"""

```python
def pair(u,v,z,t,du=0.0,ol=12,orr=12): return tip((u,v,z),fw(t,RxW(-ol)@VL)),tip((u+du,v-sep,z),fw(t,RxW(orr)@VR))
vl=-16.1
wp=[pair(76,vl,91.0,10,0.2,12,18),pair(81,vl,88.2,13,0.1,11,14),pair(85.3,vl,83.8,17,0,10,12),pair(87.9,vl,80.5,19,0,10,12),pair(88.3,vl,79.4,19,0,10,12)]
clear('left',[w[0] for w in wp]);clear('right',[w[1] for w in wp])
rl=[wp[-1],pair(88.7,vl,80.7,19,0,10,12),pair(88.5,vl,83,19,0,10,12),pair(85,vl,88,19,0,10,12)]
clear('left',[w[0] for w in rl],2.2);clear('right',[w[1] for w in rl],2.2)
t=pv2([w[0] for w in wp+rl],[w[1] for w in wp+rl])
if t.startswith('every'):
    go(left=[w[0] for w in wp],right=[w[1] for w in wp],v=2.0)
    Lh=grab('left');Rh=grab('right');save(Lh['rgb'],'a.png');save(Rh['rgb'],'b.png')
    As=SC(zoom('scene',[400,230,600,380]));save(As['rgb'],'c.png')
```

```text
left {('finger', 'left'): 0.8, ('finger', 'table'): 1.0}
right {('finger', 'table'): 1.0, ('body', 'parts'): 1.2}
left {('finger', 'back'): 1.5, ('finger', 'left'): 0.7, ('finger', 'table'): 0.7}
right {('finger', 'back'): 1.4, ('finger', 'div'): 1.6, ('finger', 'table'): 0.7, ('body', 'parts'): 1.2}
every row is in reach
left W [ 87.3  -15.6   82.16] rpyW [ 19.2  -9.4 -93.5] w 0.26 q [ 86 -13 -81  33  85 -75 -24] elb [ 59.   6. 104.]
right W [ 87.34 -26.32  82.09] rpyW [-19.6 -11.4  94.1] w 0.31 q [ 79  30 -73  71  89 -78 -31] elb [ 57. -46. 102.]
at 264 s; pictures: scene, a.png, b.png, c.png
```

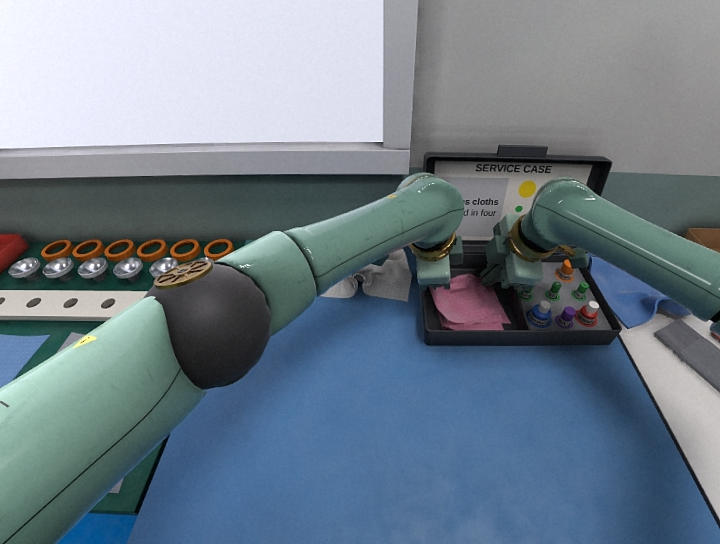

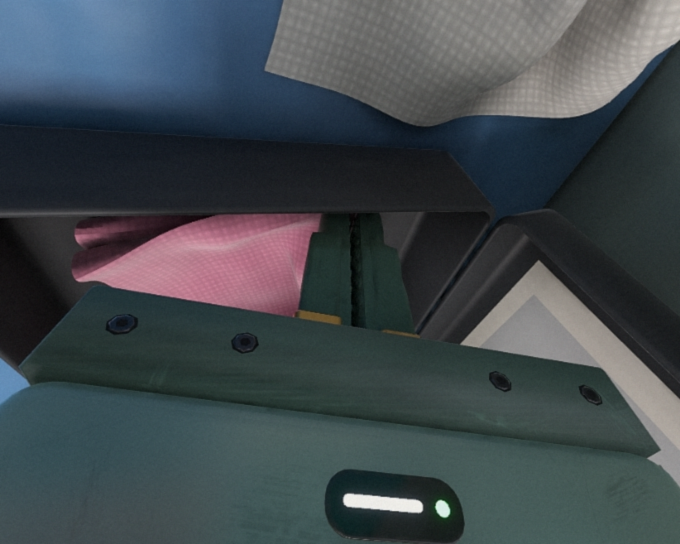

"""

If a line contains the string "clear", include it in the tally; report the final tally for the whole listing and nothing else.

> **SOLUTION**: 2